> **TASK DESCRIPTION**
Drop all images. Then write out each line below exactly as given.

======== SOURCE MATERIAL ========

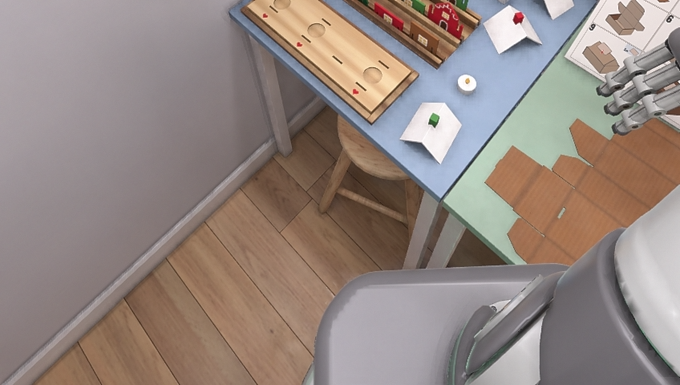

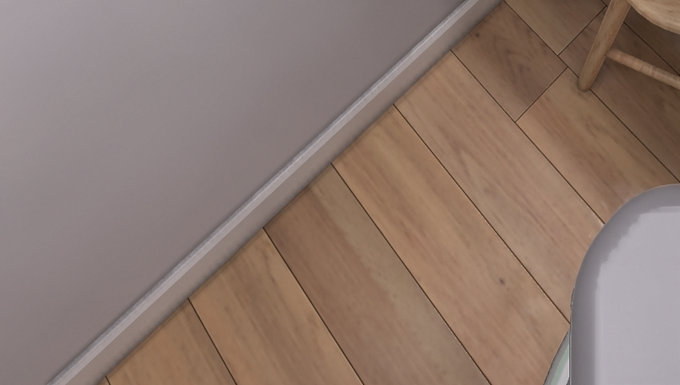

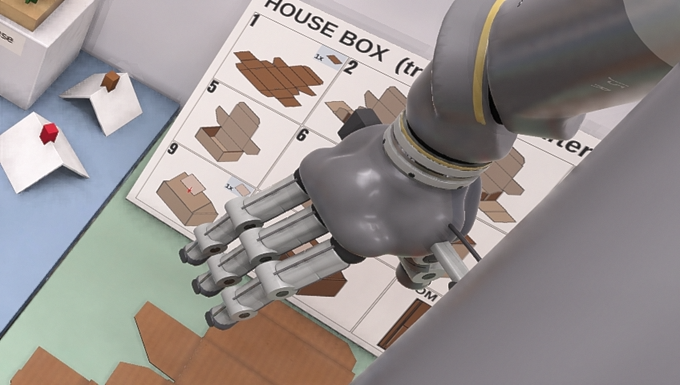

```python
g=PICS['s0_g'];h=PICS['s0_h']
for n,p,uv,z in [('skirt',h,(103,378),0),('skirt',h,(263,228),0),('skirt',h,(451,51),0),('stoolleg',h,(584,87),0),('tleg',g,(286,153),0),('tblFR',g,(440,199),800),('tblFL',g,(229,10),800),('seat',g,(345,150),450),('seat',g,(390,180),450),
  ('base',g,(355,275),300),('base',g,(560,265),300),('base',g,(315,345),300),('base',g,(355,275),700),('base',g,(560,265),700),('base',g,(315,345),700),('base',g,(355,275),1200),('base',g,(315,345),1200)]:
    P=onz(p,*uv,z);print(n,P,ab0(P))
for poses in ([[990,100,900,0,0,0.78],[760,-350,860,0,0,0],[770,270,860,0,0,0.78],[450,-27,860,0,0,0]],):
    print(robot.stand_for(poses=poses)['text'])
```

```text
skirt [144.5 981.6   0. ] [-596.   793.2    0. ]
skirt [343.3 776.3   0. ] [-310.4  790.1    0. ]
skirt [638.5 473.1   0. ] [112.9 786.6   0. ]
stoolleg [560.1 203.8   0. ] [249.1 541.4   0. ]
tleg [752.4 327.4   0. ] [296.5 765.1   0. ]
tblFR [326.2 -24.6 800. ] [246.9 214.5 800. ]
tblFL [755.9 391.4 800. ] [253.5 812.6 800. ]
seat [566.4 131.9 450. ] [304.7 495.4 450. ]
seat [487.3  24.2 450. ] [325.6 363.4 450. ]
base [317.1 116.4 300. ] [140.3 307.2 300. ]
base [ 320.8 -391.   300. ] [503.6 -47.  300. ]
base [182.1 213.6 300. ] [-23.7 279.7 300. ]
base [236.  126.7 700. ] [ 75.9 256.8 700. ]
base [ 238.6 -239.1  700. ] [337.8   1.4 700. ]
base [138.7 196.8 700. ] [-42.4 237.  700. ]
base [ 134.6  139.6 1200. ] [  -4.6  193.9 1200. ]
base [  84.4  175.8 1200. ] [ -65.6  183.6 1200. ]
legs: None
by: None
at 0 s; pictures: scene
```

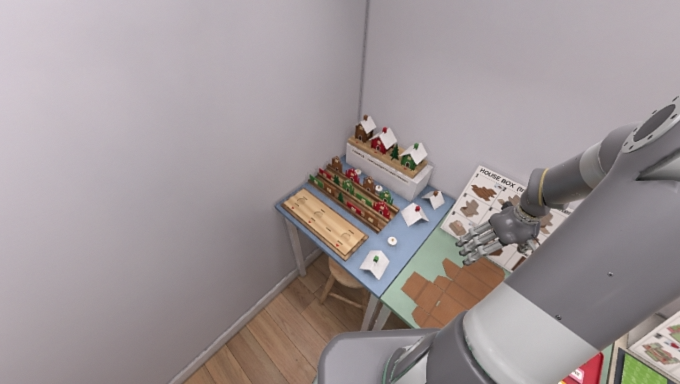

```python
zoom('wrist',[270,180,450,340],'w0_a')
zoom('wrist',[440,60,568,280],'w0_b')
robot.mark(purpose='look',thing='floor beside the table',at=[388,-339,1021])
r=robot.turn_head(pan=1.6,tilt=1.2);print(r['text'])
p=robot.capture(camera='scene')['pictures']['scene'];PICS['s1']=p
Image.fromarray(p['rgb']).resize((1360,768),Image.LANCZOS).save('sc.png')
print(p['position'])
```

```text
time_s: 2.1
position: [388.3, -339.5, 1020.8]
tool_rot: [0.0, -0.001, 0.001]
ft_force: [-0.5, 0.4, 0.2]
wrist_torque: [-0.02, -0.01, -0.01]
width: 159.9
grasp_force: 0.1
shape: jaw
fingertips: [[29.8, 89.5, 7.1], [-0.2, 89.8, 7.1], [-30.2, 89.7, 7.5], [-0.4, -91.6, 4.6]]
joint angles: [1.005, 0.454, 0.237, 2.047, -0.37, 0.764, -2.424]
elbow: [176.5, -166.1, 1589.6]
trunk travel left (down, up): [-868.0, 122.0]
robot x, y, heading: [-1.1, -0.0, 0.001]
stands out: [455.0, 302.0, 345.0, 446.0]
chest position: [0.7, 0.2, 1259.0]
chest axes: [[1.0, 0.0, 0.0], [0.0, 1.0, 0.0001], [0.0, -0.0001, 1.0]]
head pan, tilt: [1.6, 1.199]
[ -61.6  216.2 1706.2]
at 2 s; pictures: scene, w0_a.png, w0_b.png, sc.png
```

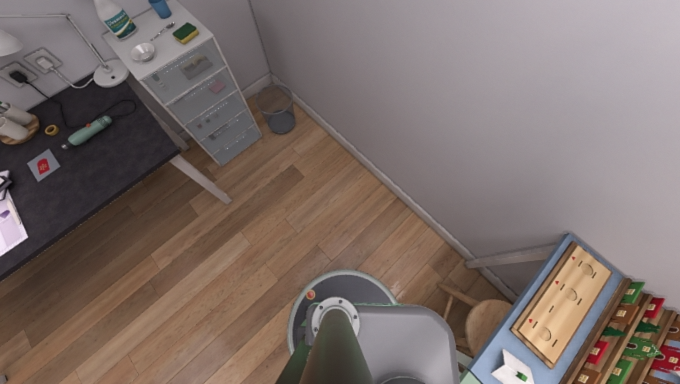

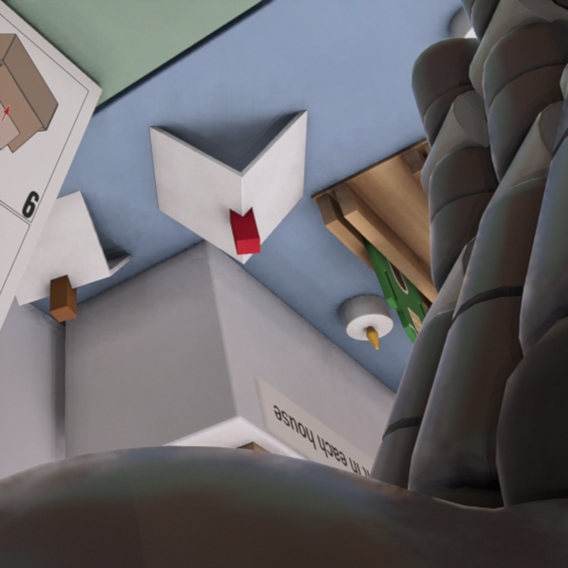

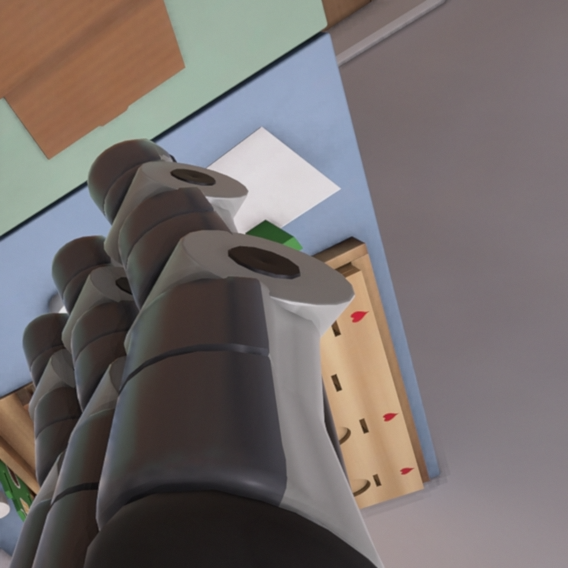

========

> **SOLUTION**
```python
g=PICS['s0_g'];h=PICS['s0_h']
for n,p,uv,z in [('skirt',h,(103,378),0),('skirt',h,(263,228),0),('skirt',h,(451,51),0),('stoolleg',h,(584,87),0),('tleg',g,(286,153),0),('tblFR',g,(440,199),800),('tblFL',g,(229,10),800),('seat',g,(345,150),450),('seat',g,(390,180),450),
  ('base',g,(355,275),300),('base',g,(560,265),300),('base',g,(315,345),300),('base',g,(355,275),700),('base',g,(560,265),700),('base',g,(315,345),700),('base',g,(355,275),1200),('base',g,(315,345),1200)]:
    P=onz(p,*uv,z);print(n,P,ab0(P))
for poses in ([[990,100,900,0,0,0.78],[760,-350,860,0,0,0],[770,270,860,0,0,0.78],[450,-27,860,0,0,0]],):
    print(robot.stand_for(poses=poses)['text'])
```

```text
skirt [144.5 981.6   0. ] [-596.   793.2    0. ]
skirt [343.3 776.3   0. ] [-310.4  790.1    0. ]
skirt [638.5 473.1   0. ] [112.9 786.6   0. ]
stoolleg [560.1 203.8   0. ] [249.1 541.4   0. ]
tleg [752.4 327.4   0. ] [296.5 765.1   0. ]
tblFR [326.2 -24.6 800. ] [246.9 214.5 800. ]
tblFL [755.9 391.4 800. ] [253.5 812.6 800. ]
seat [566.4 131.9 450. ] [304.7 495.4 450. ]
seat [487.3  24.2 450. ] [325.6 363.4 450. ]
base [317.1 116.4 300. ] [140.3 307.2 300. ]
base [ 320.8 -391.   300. ] [503.6 -47.  300. ]
base [182.1 213.6 300. ] [-23.7 279.7 300. ]
base [236.  126.7 700. ] [ 75.9 256.8 700. ]
base [ 238.6 -239.1  700. ] [337.8   1.4 700. ]
base [138.7 196.8 700. ] [-42.4 237.  700. ]
base [ 134.6  139.6 1200. ] [  -4.6  193.9 1200. ]
base [  84.4  175.8 1200. ] [ -65.6  183.6 1200. ]
legs: None
by: None
at 0 s; pictures: scene
```


```python
zoom('wrist',[270,180,450,340],'w0_a')
zoom('wrist',[440,60,568,280],'w0_b')
robot.mark(purpose='look',thing='floor beside the table',at=[388,-339,1021])
r=robot.turn_head(pan=1.6,tilt=1.2);print(r['text'])
p=robot.capture(camera='scene')['pictures']['scene'];PICS['s1']=p
Image.fromarray(p['rgb']).resize((1360,768),Image.LANCZOS).save('sc.png')
print(p['position'])
```

```text
time_s: 2.1
position: [388.3, -339.5, 1020.8]
tool_rot: [0.0, -0.001, 0.001]
ft_force: [-0.5, 0.4, 0.2]
wrist_torque: [-0.02, -0.01, -0.01]
width: 159.9
grasp_force: 0.1
shape: jaw
fingertips: [[29.8, 89.5, 7.1], [-0.2, 89.8, 7.1], [-30.2, 89.7, 7.5], [-0.4, -91.6, 4.6]]
joint angles: [1.005, 0.454, 0.237, 2.047, -0.37, 0.764, -2.424]
elbow: [176.5, -166.1, 1589.6]
trunk travel left (down, up): [-868.0, 122.0]
robot x, y, heading: [-1.1, -0.0, 0.001]
stands out: [455.0, 302.0, 345.0, 446.0]
chest position: [0.7, 0.2, 1259.0]
chest axes: [[1.0, 0.0, 0.0], [0.0, 1.0, 0.0001], [0.0, -0.0001, 1.0]]
head pan, tilt: [1.6, 1.199]
[ -61.6  216.2 1706.2]
at 2 s; pictures: scene, w0_a.png, w0_b.png, sc.png
```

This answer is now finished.